No Nobiliário das Famílias de Portugal é contado que D. Vasco Martins andando no paço d’el-Rei foi injuriado por dois fidalgos dizendo-lhe que era bastardo. Ele escandalizado, deu duas punhaladas e tirou um olho a um deles e abraçando-se ao outro, caíram ambos de uma janela abaixo. Mais tarde, em outra ocasião foi novamente injuriado a quem ele terá atirado a um poço. O Meirinho-Mor também se terá incompatibilizado com D. Dinis, que segundo o investigador Bernardo Vasconcelos e Sousa em os Pimenteis, Percurso de uma Linhagem da Nobreza Medieval Portuguesa, o terá feito em defesa da sua honra. D. Vasco Martins Pimentel, que foi um dos homens mais influentes do reino, foi em consequência preso por dois anos e, em 1280 refugia-se em Castela levando consigo 250 cavaleiros e coloca-se ao serviço de Afonso X. Morre pouco tempo depois em 1283, havendo relatos castelhanos de que a sua baixa muita falta fez às fileiras de Afonso X.   

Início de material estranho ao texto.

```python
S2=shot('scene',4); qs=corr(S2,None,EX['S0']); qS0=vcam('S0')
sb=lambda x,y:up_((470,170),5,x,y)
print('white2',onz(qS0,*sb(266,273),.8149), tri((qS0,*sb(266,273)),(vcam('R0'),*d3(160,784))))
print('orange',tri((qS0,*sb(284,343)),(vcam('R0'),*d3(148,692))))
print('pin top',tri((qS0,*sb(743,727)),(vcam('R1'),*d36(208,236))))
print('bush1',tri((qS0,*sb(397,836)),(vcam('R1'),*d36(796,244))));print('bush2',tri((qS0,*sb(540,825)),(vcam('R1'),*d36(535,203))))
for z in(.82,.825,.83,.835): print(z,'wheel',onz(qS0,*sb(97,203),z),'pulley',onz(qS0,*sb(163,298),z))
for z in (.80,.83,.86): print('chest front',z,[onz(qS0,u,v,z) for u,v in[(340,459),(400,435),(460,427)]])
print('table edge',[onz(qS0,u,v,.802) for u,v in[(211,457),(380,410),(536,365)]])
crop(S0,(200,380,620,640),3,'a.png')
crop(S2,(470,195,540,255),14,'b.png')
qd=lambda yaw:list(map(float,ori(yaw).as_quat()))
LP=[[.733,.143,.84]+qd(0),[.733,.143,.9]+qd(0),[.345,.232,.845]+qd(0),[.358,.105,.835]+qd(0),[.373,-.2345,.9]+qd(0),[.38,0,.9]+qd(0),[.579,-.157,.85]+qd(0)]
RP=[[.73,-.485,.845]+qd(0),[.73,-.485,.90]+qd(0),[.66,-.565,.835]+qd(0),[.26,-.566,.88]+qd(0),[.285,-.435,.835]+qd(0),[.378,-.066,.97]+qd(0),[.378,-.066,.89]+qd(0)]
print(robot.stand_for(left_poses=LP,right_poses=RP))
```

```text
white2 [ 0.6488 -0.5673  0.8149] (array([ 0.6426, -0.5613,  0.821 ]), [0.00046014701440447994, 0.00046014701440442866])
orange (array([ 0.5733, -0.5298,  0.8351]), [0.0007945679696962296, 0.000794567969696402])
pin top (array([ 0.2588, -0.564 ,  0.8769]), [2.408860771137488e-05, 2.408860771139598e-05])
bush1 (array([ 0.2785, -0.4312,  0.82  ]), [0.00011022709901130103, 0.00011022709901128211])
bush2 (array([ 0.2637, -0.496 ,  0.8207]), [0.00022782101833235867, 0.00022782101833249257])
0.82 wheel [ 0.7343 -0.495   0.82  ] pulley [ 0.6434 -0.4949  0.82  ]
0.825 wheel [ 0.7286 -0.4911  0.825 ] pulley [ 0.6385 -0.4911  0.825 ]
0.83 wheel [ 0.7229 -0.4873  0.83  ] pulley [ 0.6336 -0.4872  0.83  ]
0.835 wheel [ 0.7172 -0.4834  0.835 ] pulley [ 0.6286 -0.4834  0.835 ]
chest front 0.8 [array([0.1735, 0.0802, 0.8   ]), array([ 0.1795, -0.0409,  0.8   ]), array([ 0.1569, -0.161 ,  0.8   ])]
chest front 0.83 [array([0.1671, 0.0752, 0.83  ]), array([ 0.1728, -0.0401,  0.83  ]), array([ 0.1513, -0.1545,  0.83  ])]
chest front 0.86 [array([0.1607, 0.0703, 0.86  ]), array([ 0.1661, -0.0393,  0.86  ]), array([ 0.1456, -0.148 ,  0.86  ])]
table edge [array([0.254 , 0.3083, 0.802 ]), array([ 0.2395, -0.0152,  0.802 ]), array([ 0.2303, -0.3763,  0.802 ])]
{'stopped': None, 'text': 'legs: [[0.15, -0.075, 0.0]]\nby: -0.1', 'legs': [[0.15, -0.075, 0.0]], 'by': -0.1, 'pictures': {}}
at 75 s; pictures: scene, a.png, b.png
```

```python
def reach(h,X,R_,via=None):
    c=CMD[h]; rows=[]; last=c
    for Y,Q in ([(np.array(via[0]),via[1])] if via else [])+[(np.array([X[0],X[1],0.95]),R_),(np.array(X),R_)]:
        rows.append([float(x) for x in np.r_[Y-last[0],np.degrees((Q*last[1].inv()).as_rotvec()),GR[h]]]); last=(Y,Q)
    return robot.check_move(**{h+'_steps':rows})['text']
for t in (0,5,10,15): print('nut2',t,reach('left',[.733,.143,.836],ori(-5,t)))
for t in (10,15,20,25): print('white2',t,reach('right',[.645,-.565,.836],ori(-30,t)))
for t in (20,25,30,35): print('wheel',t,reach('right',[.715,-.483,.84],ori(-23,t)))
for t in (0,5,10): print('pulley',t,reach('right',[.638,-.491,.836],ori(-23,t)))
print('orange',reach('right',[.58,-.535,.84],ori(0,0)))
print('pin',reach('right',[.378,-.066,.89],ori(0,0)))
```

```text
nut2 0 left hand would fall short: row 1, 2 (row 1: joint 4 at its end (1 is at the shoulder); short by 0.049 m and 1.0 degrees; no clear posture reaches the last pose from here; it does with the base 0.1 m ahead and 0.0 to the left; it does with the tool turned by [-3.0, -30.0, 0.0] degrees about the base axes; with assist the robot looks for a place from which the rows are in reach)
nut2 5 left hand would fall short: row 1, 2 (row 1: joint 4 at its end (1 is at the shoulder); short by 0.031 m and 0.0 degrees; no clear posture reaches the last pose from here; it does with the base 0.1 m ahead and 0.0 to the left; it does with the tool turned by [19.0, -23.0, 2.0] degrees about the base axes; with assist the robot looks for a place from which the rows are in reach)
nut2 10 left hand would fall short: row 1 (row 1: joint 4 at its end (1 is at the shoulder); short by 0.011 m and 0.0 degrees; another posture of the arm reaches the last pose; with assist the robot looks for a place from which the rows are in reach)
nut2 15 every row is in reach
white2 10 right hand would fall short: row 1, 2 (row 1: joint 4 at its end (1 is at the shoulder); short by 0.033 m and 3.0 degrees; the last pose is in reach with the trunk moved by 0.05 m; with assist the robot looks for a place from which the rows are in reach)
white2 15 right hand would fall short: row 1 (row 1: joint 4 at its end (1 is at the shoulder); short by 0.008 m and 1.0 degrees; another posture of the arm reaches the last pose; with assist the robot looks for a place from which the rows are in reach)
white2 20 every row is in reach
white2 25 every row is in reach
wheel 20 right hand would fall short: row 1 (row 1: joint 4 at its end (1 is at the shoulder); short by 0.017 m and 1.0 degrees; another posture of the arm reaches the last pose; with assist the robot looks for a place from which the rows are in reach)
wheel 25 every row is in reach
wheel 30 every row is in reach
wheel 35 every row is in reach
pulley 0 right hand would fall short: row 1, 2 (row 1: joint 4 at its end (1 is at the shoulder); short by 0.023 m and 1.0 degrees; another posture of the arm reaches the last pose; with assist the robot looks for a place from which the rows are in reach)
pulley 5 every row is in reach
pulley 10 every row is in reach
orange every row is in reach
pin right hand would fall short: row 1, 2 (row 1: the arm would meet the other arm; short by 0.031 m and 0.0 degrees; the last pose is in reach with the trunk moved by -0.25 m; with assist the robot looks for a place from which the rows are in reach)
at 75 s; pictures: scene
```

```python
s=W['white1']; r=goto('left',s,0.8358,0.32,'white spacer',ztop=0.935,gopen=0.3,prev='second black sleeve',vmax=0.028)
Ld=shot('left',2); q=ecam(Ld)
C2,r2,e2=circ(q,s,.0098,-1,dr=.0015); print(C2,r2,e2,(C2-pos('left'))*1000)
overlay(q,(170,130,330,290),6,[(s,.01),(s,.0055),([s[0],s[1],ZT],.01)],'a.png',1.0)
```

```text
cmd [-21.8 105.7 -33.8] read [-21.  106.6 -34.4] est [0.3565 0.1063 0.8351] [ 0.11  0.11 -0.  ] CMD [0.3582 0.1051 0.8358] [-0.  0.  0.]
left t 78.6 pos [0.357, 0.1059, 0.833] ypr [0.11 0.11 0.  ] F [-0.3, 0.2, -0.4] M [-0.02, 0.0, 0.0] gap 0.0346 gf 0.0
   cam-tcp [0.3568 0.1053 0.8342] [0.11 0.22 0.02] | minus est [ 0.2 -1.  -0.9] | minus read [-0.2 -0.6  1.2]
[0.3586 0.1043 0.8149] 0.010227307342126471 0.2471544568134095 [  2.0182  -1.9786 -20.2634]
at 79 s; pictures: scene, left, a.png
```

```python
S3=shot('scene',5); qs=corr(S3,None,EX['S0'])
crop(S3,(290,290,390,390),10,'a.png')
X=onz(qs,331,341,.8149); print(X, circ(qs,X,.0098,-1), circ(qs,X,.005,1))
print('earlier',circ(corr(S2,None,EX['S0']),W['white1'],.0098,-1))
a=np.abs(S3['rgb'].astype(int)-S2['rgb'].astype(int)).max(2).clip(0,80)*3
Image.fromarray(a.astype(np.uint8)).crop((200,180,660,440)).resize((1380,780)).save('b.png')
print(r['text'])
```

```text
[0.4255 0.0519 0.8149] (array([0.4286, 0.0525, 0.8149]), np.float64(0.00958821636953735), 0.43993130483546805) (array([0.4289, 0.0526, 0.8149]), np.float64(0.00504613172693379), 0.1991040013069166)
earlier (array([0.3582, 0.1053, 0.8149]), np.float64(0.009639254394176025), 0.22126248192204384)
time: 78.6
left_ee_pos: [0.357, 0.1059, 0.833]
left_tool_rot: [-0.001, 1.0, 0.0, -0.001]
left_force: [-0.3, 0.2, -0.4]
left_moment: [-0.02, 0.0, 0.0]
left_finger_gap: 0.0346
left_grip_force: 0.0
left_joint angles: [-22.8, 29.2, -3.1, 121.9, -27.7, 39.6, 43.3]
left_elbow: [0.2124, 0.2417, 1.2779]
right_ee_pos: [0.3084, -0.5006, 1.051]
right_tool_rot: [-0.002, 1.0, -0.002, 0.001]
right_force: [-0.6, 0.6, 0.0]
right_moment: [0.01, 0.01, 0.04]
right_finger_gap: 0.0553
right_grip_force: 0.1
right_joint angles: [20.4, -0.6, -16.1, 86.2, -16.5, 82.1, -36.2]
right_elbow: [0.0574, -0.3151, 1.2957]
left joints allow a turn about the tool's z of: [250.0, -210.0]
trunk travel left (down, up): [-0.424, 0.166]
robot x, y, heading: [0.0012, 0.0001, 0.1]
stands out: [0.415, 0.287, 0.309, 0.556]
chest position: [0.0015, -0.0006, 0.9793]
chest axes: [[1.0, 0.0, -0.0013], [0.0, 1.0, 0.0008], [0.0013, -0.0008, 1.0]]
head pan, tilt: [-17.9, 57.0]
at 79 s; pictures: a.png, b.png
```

As dúvidas da bastardia deste destemido cavaleiro, juntamente com as desconfianças sobre o seu pai por ter ascendido na fidalguia podem ter dado origem à lenda de que já fizemos referência no início deste artigo, correndo de que era filho de um cavalo. 

Não temos evidência de que a passagem para Castela de D. Vasco Martins Pimentel possa ter sido a razão do abandono dos Paços de Lourosa, mas sabemos que os seus bens ficaram indivisos durante 35 anos. A sua divisão aconteceu em 1318 por imposição régia, consequência de Aldonça Vasques, monja do mosteiro de Arouca, que, não obstante não figurar nos nobiliários mediáveis seria filha do segundo casamento de Vasco Martins Pimentel com Maria Gonçalves Portacarreiro. Neste documento régio eram referidos 19 herdeiros, um dos quais Gonçalo Pereira, seu neto e que viria a ser Arcebispo de Braga. Os bens foram distribuídos em lotes, registados em bolas de cera e tirados à sorte por todos os herdeiros. Neste texto da revista Hispania de 2007, da autoria de Bernardo Vasconcelos e Sousa, não encontramos referência a quem calhou a quinta das margens do rio Vizela, a qual Manuel de Souza da Silva cantou dizendo: 

“Junto do rio Visella 

Se vêem Santo Adrião 

O Paço Velho e o chamam 

Solar da illustre; e bella  

Dos Pimenteis geração” 

 Curiosamente, também encontramos uma Cantiga de Escárnio e Maldizer dirigida ao cavaleiro Fernão Vasques Pimentel, que era filho de Vasco Martins Pimentel e que foi com este para Castela, voltando mais tarde e reabilitando-se junto do rei D. Dinis. É destas voltas que a cantiga faz escárnio. 

“El foi comprado três vezes, 

Ogano, de três senhores, 

E bem sabem os melhores 

Ca nom há mais de seis meses; 

Ca el tem que todavia 

Há de poiar em contia, 

Em panos ou em tomeses. 

Finalmente, para concluir, no dito artigo de 2007 do Diário do Minho, a Quinta de Lourosa é “colocada” na quinta do Paço Velho em Alfaxim na freguesia de Santo Adrião, nas proximidades do que hoje é a rua do Paço Velho. Pensamos que não há dúvidas de que assim seja; no ponto mais alto de um outeiro nas margens do rio Vizela, voltado e com amplo campo de visão para o núcleo da freguesia de Santo Adrião e que, com a limpeza paisagística próprias da idade medieval, mais deveria alcançar, muito provavelmente já muito perto das fraldas das terras de Riba Vizela e, conforme João Gomes de Oliveira Guimarães, próximo da ponte das Taboas.